Ulta Beauty Inc. (ULTA) shares slipped 0.4% to $537.44 in mid-morning trading Tuesday, extending a decline that has pulled the stock 24.52% below its February 18 high of $714.97. The move follows a 3.38% drop on Monday, leaving the beauty retailer's market capitalization at approximately $24.1 billion.
The recent pullback gives investors some room to reassess the company's strategy ahead of its next quarterly earnings call on June 2. Ulta is betting heavily on digital initiatives, including artificial intelligence-powered shopping tools, to drive demand while managing costs.
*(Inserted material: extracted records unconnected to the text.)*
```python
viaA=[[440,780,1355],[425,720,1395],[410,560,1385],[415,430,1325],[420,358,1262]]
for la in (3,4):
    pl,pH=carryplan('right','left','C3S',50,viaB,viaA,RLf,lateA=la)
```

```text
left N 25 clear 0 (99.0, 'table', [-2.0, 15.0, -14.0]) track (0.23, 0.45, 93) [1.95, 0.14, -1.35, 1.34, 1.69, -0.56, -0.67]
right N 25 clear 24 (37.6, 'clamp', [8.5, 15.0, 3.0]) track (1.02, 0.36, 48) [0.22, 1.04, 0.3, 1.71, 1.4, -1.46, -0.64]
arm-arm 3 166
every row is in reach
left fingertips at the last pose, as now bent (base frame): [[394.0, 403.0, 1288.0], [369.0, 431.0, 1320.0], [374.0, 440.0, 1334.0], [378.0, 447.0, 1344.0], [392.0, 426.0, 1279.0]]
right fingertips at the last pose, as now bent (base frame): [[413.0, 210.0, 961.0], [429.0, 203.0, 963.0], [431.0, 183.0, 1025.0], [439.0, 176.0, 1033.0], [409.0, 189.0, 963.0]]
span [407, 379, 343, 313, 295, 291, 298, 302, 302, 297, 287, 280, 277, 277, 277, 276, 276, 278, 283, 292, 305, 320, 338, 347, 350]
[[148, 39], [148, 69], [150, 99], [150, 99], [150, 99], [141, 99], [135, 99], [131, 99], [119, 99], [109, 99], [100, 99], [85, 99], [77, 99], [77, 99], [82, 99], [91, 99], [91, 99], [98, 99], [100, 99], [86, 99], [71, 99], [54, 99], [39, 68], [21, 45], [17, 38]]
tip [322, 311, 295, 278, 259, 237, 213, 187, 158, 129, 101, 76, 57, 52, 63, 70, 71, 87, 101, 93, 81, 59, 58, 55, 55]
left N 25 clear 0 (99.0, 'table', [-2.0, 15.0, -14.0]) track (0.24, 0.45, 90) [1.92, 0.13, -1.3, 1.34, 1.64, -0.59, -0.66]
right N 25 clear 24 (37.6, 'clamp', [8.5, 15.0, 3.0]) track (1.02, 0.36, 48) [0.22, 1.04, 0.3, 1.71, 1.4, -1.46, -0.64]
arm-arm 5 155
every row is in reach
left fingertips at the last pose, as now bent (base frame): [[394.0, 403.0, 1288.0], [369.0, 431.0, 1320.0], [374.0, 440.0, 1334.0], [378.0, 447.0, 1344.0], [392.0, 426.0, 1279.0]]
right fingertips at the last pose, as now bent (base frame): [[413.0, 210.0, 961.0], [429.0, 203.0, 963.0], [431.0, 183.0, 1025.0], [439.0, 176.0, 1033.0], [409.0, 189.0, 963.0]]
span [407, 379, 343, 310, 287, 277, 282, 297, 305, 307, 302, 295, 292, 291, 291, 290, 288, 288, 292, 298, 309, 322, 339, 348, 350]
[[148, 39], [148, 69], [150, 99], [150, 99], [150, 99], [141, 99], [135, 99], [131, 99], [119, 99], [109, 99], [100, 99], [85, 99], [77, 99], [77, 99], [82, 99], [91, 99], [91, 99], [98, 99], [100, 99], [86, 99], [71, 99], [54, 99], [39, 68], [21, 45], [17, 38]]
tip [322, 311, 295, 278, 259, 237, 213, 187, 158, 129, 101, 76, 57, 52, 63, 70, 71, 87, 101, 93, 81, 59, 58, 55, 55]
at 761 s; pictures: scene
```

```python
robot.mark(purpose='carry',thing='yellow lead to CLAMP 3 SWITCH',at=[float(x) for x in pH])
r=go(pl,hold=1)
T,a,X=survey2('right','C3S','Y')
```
In its fiscal 2025 results, Ulta reported net sales of $12.39 billion, up 9.7% year over year, with comparable sales rising 5.4%. Looking ahead, management forecasts net sales growth of 6% to 7% for fiscal 2026 and expects diluted earnings per share to climb between 9.4% and 11.4%. CEO Kecia Steelman said the company "closed the year with momentum."
Ulta's digital push includes a partnership with Google announced on April 22, which will allow shoppers to purchase Ulta products directly through Google's AI Mode in Search and the Gemini app, with rollout expected over the next month. The company also launched Ulta AI, its own shopping assistant, now live on Ulta.com and slated to reach its mobile app soon. Lauren Brindley, Ulta's chief merchandising and digital officer, described the goal as "seamless, personalized, shoppable discovery—wherever people are."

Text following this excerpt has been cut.